Permintaan itu dimaknai sebagai lambang kejantanan, bahwa Demak, berani menghadapi pasukan Majapahit di bawah kekuasaan Prabu Girindrawardana.

Mitos

Penentuan arah kiblat Masjid Agung Demak, memiliki sejarah yang unik dan mistis.

M. Hariwijaya, dalam bukunya, ‘Islam Kejawen’ (2006), menyebutkan bahwa Sunan Kalijaga, dianggap sebagai ulama yang menentukan arah kiblat Masjid Agung Demak pada masanya.

Agar sesuai menghadap ke arah Ka’bah di Makkah.

Disebutkan, saat penentuan arah kiblat yang dipimpin Sunan Giri, sidang sempat memanas, lantaran terjadi silang pendapat.

Sunan Kalijaga kemudian berdiri menghadap ke selatan.

Ia memegang mahkota Masjid Makkah di tangan kanannya, dan mahkota Masjid Demak di tangan kiri, kemudian dipertemukan.

Disepakati bersama arah kiblat setelah mahkota dilepaskan.

Ada juga mitos lain yang menyebutkan bahwa Sunan Kalijaga, pernah naik pohon untuk melihat Ka’bah.
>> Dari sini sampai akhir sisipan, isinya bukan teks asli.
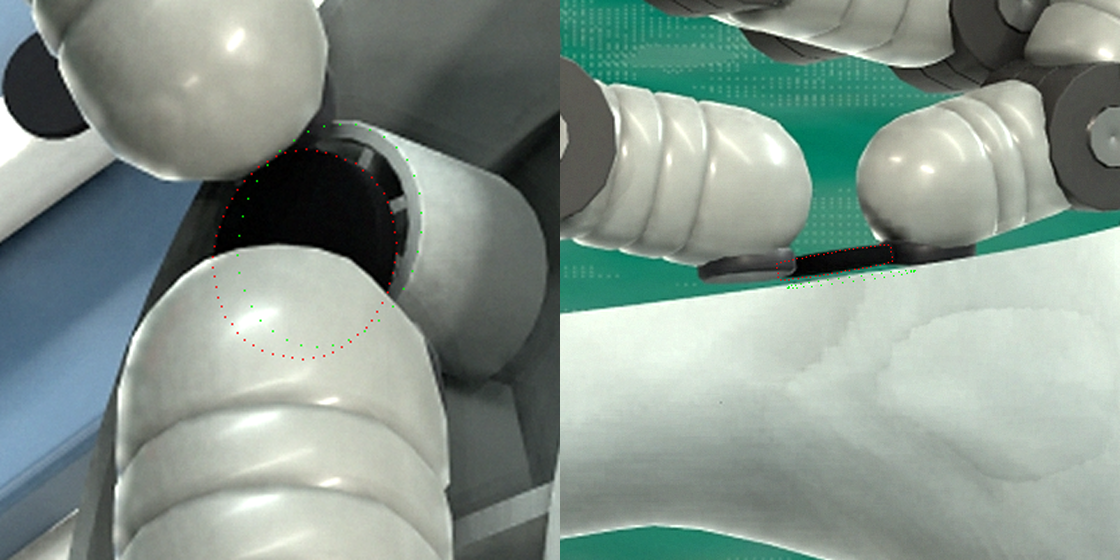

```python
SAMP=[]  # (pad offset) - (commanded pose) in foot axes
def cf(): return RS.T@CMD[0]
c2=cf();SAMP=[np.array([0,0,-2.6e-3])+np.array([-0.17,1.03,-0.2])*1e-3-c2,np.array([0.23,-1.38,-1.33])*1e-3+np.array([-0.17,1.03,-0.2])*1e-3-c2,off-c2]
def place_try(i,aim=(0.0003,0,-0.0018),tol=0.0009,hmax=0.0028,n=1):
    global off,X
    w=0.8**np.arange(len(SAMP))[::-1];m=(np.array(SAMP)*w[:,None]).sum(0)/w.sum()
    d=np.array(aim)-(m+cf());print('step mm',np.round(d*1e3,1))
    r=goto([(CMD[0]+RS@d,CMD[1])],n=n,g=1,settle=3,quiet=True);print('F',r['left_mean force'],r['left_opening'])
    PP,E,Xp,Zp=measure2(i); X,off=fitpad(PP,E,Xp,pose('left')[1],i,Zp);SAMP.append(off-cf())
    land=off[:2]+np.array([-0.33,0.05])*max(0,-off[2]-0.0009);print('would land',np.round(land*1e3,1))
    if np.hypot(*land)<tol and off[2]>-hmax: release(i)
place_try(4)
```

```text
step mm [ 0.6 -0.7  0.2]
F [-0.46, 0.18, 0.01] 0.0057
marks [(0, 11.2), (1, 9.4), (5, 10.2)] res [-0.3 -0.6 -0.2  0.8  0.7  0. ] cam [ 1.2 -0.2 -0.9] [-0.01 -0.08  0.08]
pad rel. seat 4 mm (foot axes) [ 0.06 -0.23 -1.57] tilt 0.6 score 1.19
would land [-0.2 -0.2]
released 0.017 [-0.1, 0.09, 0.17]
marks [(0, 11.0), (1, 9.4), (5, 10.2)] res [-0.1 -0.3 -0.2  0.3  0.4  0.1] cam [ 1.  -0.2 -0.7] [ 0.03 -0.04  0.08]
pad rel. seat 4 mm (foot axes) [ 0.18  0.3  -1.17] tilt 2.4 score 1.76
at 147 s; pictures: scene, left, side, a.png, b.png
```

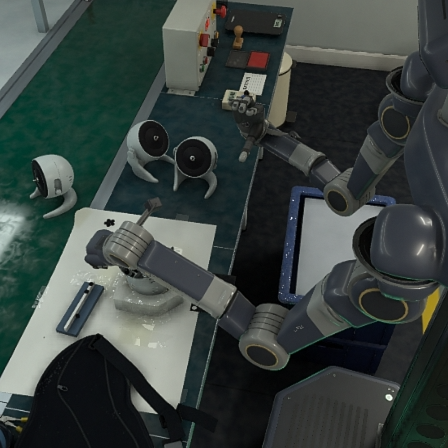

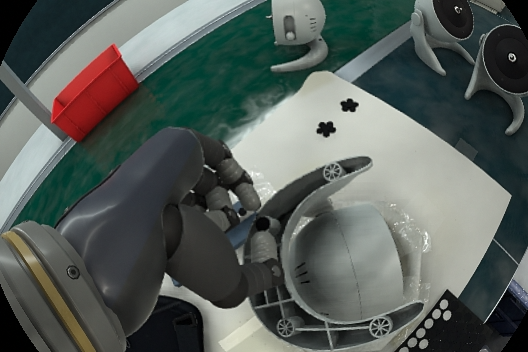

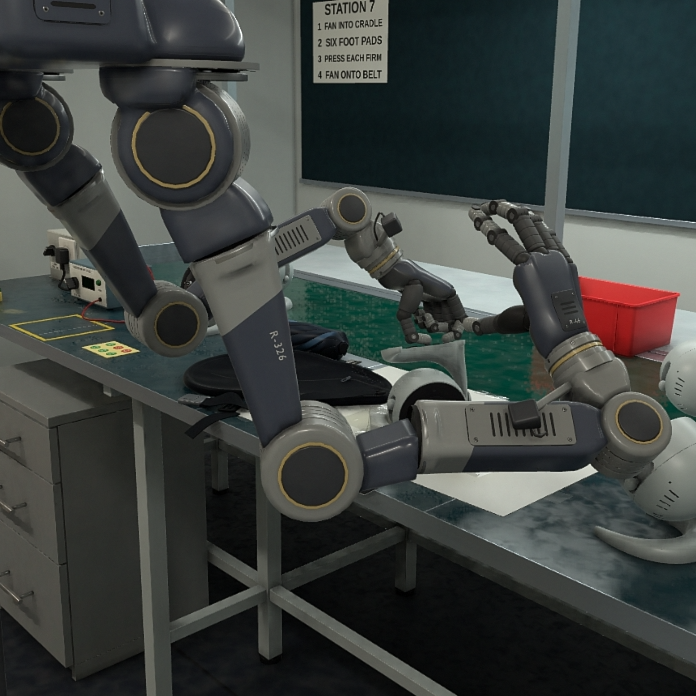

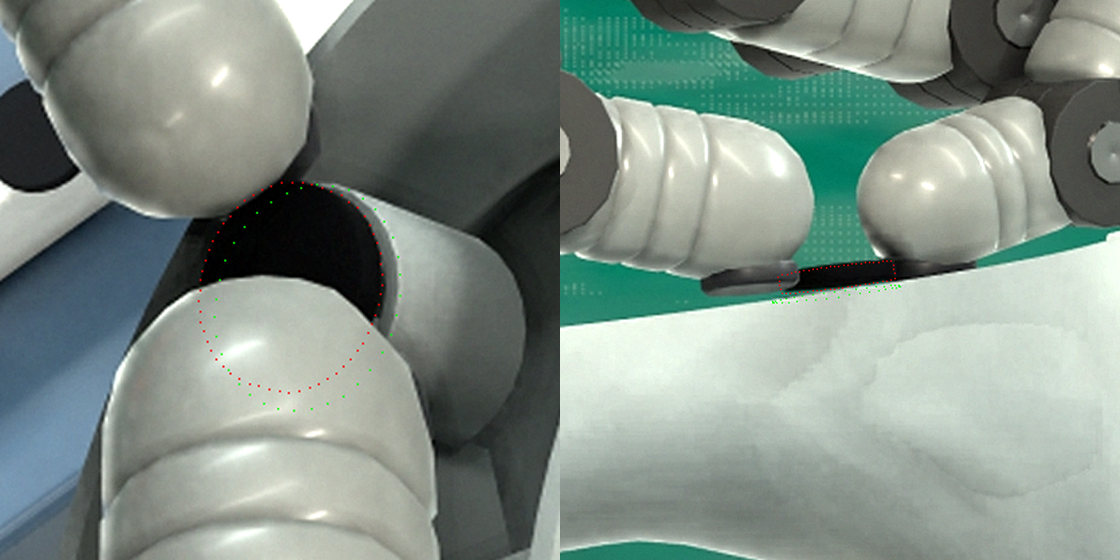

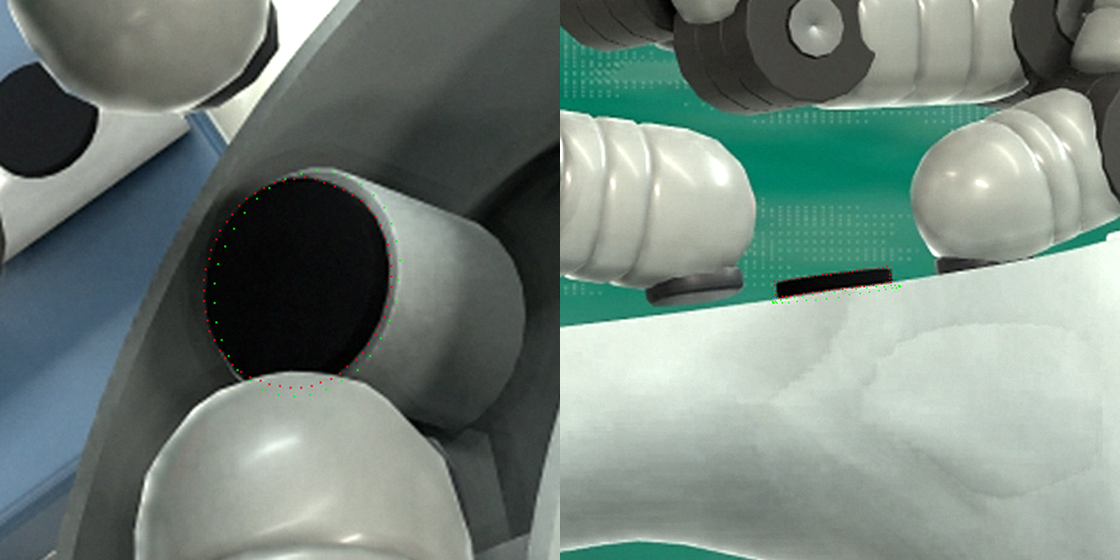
Lalu, ia turun dan menyatakan bahwa arah masjid kiblat Demak, telah persis, lurus dengan Ka’bah.

Pada Juli 2010 silam, arah kiblat di Masjid Agung Demak, sempat digeser; usai terjadi pergeseran kiblat hingga 12 derajat.

Pengubahan arah kiblat itu kemudian menuai kontroversi di kalangan para tokoh agama.

Akhirnya, dua tahun setelahnya, posisi arah kiblat dikembalikan ke tempat semula.

Arsitektur Masjid

Dinas Pariwisata Kabupaten Demak, menyebut bahwa dari sisi arsitektur, Masjid Agung Demak merupakan simbol arsitektur tradisional Indonesia.

Khas dan memiliki sejumlah arti filosofis. Masjid ini juga masih memegang syarat sederhana. Namun, terlihat megah.

Atap masjid berbentuk limas yang bersusun tiga merupakan gambaran akidah Islam yakni Iman, Islam, dan Ihsan.

Masjid ini diklaim masjid dengan tipe tajug, yaitu atap dengan model piramida. Meskipun pada bangunan serambinya beratap limasan.

Selanjutnya, yaitu tadi pintu Masjid Agung Demak yang dikenal dengan nama Pintu Bledheg; diklaim mampu menahan petir.

Pintu yang dibuat oleh Ki Ageng Selo juga merupakan prasasti Candra Sengkala yang berbunyi Nogo Mulat Sarira Wani.

Di mana maknanya adalah menujukkan tahun 1388 Saka atau 1466 Masehi.

Menuju luar, bagian teras Masjid Agung Demak, ditopang oleh delapan buah tiang yang disebut Saka Majapahit.

Sejak pertama kali dibangun, masjid ini telah direnovasi sekitar satu kali pada 1984.

Baca juga:

Nilai historis tinggi yang dimiliki oleh Masjid Agung Demak juga membuat masyarakat di sekitar masjid, berupaya untuk terus menjunjung tinggi serta menjaga keaslian bangunan masjid tersebut.

Baik dari artistiknya, maupun arah kiblatnya.